Wednesday 9th 30-33F, -1+1C, light winds, heavy overcast, 2-3" of overnight snow lying with very light snow still falling. We are promised a clear up with sunshine. No sign of it yet. There is no problem with adhesion on modest snow depths with a two wheel drive [2WD] trike.
The main problem is how incredibly wet and corrosive the roads are after ploughing and salting. Plus my holding up the traffic where the roads are considerably narrowed by the snow banks at the edges. It is not always possible to pull off briefly [and to brake safely] to let the traffic go past. As I often do with buses and lorries on the narrow and twisting roads. The entrances to farmyards and private drives are often invisible due to the snow clearing blocking exits.There never was a break in the grey skies but it didn't snow any more and there was a gentle thaw. No walk or ride but I spent a couple of hours working in the shed at 33F,1C. A down jacket is superbly warm and thin workshop gloves take away the pain of handling cold metal.
Thursday 10th 31-34F, 0-1C, white frost, very light breeze, distant mist, risk of sunshine. Snow still lying where it had not been cleared. I could hear tractors as I left home so I went to investigate what they might be doing in the snow. It turned out that they were bringing the large excavator back from the far end of the field where they had been making drainage trenches.
They had been using their huge, multi-purpose, Case II four-tracked tractor to tow an earth-moving trailer in largely soft conditions. The cold easterly breeze was not comfortable on my bare hands despite its lightness as I kept taking out my camera for a distant shot. The roads were clear thanks to the regular salting lorries. I saw the flashing lights approaching and ducked behind a road sign to avoid being sprayed by one as it passed. No reason not to go for a ride after coffee with the roads in this condition.
After coffee I was sent to Assens to buy myself a bottle of <cough> cough <cough> mixture. Half an hour to get there with the light tailwind. 40 minutes to get back back. When it is this cold one becomes highly sensitized [literally] to the slightest wind. Reaching 15-16mph with a light tailwind was noticeably colder. I wore the fleece neck sleeve half the way there and it was cosy. However, I had to take it and the scull cap off off because I was overheating. Not wishing to return with only a small bottle of cough mixture I bought some replacement frame clips for my Smart rear lights. Which I'd lost over the summer somehow. Coming back I had to stop and put my warm GripGrab cap back on to stop my scalp and skull from aching in the cold headwind. I need all the brain cells I can muster these days so wasn't taking any chances with ice crystals.

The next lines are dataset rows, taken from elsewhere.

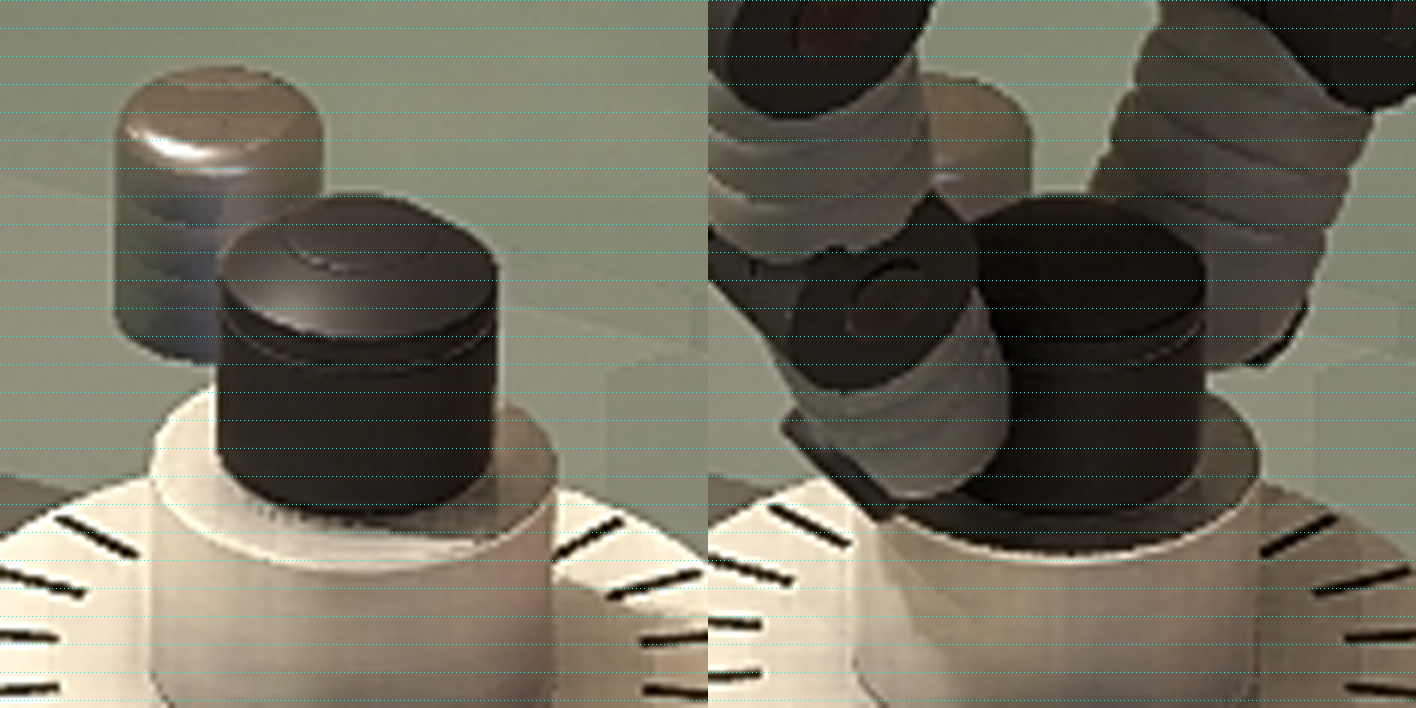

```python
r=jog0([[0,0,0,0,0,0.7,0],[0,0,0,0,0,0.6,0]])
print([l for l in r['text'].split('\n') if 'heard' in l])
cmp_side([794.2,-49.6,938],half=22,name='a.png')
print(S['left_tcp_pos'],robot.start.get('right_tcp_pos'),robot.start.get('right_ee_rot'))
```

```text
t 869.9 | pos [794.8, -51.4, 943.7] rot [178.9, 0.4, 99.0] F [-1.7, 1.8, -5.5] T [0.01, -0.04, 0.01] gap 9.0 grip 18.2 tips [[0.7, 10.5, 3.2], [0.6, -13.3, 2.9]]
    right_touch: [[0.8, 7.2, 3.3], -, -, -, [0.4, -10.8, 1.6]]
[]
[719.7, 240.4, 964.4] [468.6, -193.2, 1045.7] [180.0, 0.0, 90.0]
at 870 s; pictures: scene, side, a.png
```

Wind chill increases rapidly with falling temperatures. [Do a search for wind chill table] I could feel the cold pressing against my forearms through my best winter cycling jacket. As usual I was wearing only a normal [recycled] racing jersey over the thinnest, thermal, long "skiing" underwear. Bought for about a fiver each in the supermarkets they last for literally years despite being washed every day throughout the long winters. My legs never felt cold in equally thin Long-johns under normal racing shorts. The polyester material is no thicker than some women's tights. My feet stayed comfortable in NW, unlined MTB boots and loop-pile socks from the local, farmer's supply shop. I bought several pairs of socks they were on offer at a fiver per pair but they had risen to £7 by the time I was told to buy another pair to smooth out the daily washing routine.

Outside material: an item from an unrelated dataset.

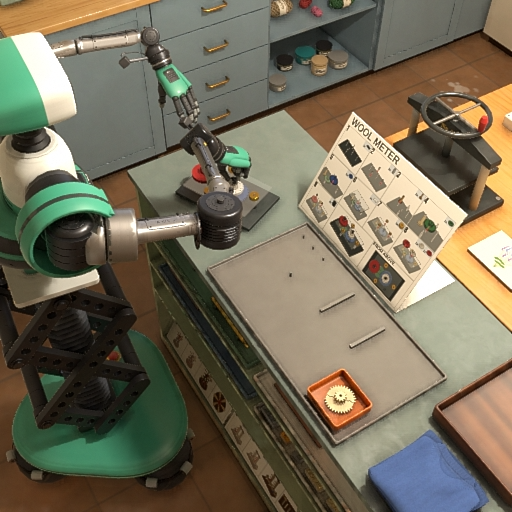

To think of the agonies I went through on my first Danish cycling winters! Apart from the NW boots [£150?] I usually buy my clothing at charity shop and supermarket prices. Though my [Wiggle] shorts and more occasional [longer ride] bibs cost more. I couldn't go back to cheap shorts now after being spoilt by decent padding. Not that the quality extends to the graphics and cloth with some of these. They can't tolerate such regular machine washing even at the correct [low] temperature. My first pair of touring bibs lost the will to live around the thigh bands and went all floppy. They now look as if a certain French sprinter had borrowed them overnight. Which is ridiculous considering how little wear they have had. I usually only wear bibs for over 40 mile rides.

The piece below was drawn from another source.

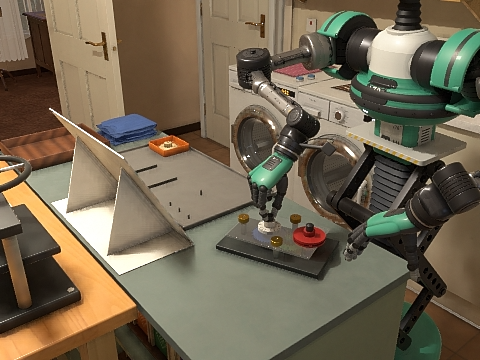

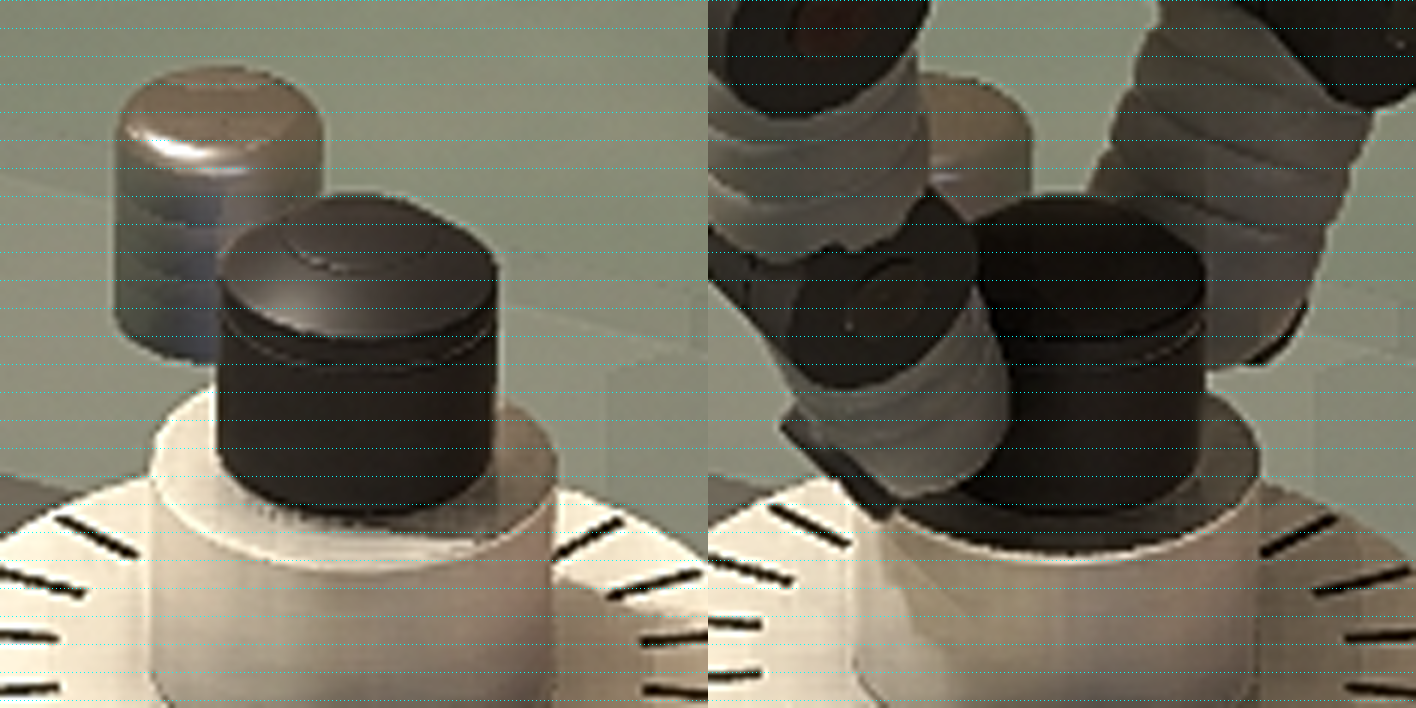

For eye protection, in typically grey conditions, I continue to wear a dirt cheap pair of yellow lens safety glasses intended for industrial workshops. About £3 from the local supermarket from fading memory. They enjoy a broad single lens with subtle hints of 'visor' and have adjustable ear-leg length. No pair of "cycling sunglasses" I have ever tried offers remotely as much protection from eye-watering cold. Do the "designers" of cycle wear ever try their "creations" before sending the drawings off to China to be stamped out? I have tried finding more yellow sunglasses at the builder's merchants but they all cost £15 and have toxic, Chinese rubber, nose pieces. Which bring my face out in a hideous, permanent rash somewhat reminiscent of a sci-faux Martian.
The lake by the stately home was thinly frozen over but parts of the moat remained clear in places under the gorgeously antique, pedestrian suspension bridge. The open water was thanks to the channeled ripples from the Easterly wind. The autumn beeches looked stunning but I couldn't/wouldn't stop for photography. Only 17 miles.